В эту малоизученную область устремляется бригада Вишневского. Разумеется, не затем, чтобы к тысячному наблюдению прибавить тысяча первое, уловить новый нюанс в симптомах шока. Вопрос о сущности и механике болезни потерпит. Долг бригады – облегчить страдания людей и обучить этому искусству окружающих. Для этой цели в их распоряжении чудесная анестезия с целебной силой, сокрытой в ней, новокаиновый блок и можжевеловое масло.
Вот доставили раненого на перевязочный пункт с размозженной ногой, затянутой жгутом. Состояние бойца тяжелое, но он в полном сознании, может выпить вина, стакан чаю. Санитар снимает жгут, который в свое время остановил кровотечение, и раненый впадает в состояние шока. Больного поят чаем, обкладывают грелками, вливают в вену раствор поваренной соли, вводят в сосуды гуммиарабик, кровь, раствор глюкозы, инсулин. Лечение так же неопределенно, как сущность и происхождение самого шока.
Чем дольше молодой бригадир приглядывался к картине страдания, тем больше аналогий приходило ему в голову.
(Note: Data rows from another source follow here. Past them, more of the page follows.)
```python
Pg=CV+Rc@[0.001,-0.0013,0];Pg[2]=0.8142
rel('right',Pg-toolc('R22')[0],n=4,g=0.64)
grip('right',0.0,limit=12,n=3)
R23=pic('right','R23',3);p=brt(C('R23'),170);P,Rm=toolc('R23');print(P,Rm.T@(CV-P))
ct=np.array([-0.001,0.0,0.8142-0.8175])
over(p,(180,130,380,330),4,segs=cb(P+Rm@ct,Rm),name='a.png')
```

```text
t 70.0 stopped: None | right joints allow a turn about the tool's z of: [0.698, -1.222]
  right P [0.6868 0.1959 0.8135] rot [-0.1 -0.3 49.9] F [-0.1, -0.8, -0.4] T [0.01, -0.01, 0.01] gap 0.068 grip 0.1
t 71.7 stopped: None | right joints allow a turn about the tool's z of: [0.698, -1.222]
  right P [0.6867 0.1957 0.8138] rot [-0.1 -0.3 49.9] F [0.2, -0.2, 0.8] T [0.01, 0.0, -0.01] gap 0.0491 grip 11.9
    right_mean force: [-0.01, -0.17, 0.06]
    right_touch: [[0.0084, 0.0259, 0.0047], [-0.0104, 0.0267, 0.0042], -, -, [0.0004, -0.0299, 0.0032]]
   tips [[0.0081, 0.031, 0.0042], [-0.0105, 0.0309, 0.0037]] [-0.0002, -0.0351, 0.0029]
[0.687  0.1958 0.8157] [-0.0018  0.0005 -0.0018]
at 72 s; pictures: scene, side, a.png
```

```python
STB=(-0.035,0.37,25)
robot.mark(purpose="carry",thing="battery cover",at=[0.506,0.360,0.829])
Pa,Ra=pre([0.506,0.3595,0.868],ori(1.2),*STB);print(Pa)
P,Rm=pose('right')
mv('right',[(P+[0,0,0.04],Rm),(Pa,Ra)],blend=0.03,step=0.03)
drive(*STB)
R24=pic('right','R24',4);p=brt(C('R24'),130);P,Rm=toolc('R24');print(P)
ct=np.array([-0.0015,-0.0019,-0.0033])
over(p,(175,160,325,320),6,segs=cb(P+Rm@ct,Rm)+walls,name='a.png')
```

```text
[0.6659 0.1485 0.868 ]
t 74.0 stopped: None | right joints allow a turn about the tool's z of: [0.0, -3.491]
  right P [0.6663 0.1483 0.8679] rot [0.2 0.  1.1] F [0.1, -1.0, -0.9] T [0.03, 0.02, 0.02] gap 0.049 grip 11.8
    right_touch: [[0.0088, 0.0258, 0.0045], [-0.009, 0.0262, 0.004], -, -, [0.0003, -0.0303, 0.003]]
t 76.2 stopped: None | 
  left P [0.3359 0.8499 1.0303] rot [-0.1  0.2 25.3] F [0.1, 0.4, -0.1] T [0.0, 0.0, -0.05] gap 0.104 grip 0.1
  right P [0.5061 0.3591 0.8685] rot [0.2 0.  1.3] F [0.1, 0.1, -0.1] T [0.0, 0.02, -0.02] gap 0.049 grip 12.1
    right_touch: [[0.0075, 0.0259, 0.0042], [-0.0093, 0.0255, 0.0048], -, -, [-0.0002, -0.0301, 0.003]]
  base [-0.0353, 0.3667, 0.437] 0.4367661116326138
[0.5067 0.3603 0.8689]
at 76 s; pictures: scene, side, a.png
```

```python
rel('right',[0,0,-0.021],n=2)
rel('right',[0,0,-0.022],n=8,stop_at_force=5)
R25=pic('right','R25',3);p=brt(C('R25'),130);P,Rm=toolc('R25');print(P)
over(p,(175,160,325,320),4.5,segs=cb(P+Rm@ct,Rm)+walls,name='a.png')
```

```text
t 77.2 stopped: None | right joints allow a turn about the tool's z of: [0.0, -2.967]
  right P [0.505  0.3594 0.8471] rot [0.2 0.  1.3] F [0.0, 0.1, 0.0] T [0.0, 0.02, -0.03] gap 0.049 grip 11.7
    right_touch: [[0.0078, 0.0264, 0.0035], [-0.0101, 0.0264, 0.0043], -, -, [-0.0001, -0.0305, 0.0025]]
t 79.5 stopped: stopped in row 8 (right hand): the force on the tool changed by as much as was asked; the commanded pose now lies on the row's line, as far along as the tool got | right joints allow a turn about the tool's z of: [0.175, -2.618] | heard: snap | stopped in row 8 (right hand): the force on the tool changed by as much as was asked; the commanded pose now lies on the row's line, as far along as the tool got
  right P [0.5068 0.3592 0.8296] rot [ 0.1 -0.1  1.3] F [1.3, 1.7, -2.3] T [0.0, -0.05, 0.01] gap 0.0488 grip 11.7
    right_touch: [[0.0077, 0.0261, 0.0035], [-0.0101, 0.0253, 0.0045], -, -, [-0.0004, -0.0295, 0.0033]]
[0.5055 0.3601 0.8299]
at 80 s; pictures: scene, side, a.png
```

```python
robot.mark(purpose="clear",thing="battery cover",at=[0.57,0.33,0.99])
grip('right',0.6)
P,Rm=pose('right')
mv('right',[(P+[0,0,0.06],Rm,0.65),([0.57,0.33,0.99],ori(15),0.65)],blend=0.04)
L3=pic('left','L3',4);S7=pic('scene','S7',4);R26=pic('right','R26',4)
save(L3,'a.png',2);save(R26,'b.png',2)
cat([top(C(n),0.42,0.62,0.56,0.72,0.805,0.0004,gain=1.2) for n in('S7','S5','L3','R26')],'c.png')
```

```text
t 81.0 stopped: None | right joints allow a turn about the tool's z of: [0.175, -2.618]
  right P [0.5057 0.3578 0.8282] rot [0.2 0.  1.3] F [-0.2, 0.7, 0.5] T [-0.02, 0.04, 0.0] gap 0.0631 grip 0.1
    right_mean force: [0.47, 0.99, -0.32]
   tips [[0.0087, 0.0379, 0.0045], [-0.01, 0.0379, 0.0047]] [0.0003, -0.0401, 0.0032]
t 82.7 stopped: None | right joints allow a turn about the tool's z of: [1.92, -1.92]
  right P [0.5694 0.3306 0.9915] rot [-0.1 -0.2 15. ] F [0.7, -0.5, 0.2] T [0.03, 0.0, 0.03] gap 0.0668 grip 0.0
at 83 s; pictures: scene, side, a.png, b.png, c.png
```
Они настойчиво стояли пред его мысленным взором. В больницу отца доставили как-то человека, избитого до полусмерти. Больной лежал неподвижно, с затемненным сознанием, едва отвечая на вопросы. Как много схожего в этой картине с состоянием шока, но что здесь действительно общее – глубокая контузия, перераздражение нервной системы… Избитому предстояло пролежать так недели, прежде чем он сможет встать на ноги. Но вот его положили на стол и сделали поясничную блокаду. Несколько часов – и в состоянии больного наступило улучшение, он уже шутил и смеялся.
Еще один факт тяжелой контузии. Больного доставили с повреждением головы, отеком мозга и его оболочек. Сознание померкло, замедленный пульс чуть прощупывался. Новокаиновый блок снял и в этом случае все угрожающие явления. Хирург, вернувшись в палату, застал больного беседующим с соседом по койке.
«Во всех случаях глубокой контузии, – пришел к заключению молодой бригадир, – блокада, ослабляя страдания организма, как бы обрывает течение процесса. Совершенно очевидно, что перераздражение нервной системы и острая боль вызывают состояние шока. Устранить чувство боли – значит предупредить катастрофу».
И еще один довод: в клинике отца он ни разу не видел операционного шока. Не тем ли объясняется это, что анестезия не дает ощущения боли?